Sebagai bank kustodian, kini bank pertama murni syariah di Indonesia ini dapat melayani pencatatan, penyelesaian, dan penyimpanan efek syariah, administrasi fund, serta layanan lainnya.
Kepala Badan Pelaksana BPKH, Fadlul Imansyah menyampaikan bahwa kolaborasi tersebut sejalan dengan upaya BPKH meningkatkan efisiensi dan transparansi dalam pengelolaan dana haji.
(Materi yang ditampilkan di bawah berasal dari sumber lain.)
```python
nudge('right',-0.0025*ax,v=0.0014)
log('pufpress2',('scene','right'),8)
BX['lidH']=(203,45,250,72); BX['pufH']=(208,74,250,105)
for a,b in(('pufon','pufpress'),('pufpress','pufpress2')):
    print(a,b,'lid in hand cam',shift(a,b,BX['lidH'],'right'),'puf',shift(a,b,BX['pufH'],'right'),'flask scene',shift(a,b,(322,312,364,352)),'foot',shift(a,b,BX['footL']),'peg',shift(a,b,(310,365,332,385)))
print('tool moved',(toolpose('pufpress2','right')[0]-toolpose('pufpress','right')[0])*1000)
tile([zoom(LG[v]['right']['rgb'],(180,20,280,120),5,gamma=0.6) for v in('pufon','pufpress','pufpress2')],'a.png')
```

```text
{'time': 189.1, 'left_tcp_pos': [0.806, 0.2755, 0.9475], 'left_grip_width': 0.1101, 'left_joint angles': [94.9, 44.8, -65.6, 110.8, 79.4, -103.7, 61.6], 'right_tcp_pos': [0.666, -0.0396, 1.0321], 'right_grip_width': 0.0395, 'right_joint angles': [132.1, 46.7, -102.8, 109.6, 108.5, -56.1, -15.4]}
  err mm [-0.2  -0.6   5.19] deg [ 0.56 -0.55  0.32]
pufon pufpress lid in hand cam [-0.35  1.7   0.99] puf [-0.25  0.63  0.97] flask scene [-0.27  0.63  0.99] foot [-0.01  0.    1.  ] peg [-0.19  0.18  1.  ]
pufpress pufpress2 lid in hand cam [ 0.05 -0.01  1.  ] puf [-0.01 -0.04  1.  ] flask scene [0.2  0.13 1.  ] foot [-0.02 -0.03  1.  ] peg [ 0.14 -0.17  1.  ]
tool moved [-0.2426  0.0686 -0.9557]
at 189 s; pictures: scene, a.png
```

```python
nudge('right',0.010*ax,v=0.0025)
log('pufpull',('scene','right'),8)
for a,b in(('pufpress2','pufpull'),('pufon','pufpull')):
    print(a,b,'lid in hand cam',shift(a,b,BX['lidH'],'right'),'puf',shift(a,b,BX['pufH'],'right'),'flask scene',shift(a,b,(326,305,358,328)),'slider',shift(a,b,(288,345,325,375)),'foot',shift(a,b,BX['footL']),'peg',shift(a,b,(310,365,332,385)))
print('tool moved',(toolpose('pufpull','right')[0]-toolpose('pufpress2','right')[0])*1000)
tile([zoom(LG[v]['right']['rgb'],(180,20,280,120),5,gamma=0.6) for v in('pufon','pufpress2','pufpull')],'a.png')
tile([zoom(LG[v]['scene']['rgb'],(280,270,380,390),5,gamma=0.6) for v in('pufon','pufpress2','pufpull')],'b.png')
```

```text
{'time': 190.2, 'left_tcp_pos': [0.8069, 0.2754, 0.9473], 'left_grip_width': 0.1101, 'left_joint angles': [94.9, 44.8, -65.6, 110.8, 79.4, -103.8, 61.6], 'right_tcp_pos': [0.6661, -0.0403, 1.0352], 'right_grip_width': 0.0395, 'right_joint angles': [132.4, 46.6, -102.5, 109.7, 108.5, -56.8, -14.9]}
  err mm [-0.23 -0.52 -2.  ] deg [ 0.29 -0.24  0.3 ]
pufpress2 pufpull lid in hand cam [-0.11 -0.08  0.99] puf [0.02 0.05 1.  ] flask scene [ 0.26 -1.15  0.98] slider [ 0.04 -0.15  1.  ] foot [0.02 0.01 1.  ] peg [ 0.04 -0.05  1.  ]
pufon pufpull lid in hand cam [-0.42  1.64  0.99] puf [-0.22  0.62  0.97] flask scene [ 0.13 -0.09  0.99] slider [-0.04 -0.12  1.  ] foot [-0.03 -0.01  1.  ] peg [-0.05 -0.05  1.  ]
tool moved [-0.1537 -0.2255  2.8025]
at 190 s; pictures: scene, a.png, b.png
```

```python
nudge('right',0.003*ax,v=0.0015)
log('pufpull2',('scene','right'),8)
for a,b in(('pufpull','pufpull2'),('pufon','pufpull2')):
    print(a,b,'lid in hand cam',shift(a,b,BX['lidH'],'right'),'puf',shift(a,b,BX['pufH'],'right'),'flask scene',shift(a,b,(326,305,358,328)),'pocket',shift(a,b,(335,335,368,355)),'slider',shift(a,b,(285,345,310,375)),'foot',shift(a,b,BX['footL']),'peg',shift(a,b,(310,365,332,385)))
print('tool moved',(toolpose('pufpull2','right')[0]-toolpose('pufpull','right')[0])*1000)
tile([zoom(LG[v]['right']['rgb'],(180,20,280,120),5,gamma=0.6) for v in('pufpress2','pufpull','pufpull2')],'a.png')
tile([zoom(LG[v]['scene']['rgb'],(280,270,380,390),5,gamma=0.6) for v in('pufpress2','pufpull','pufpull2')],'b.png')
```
Ia berharap kerja sama ini dapat memberikan manfaat optimal bagi calon jemaah haji Indonesia.
“Melalui kemitraan dengan Bank Muamalat, kami optimistis bahwa investasi BPKH dapat dikelola dengan lebih profesional, efisien, dan sesuai prinsip syariah. Langkah ini juga mendukung visi kami dalam memperkuat ekosistem keuangan syariah di Indonesia,” imbuh Fadlul.
Selain dengan BPKH, pada kesempatan ini Bank Muamalat juga menandatangani nota kesepahaman dengan mitra lainnya seperti Dana Pensiun Lembaga Keuangan (DPLK) Muamalat dan Fundtastic.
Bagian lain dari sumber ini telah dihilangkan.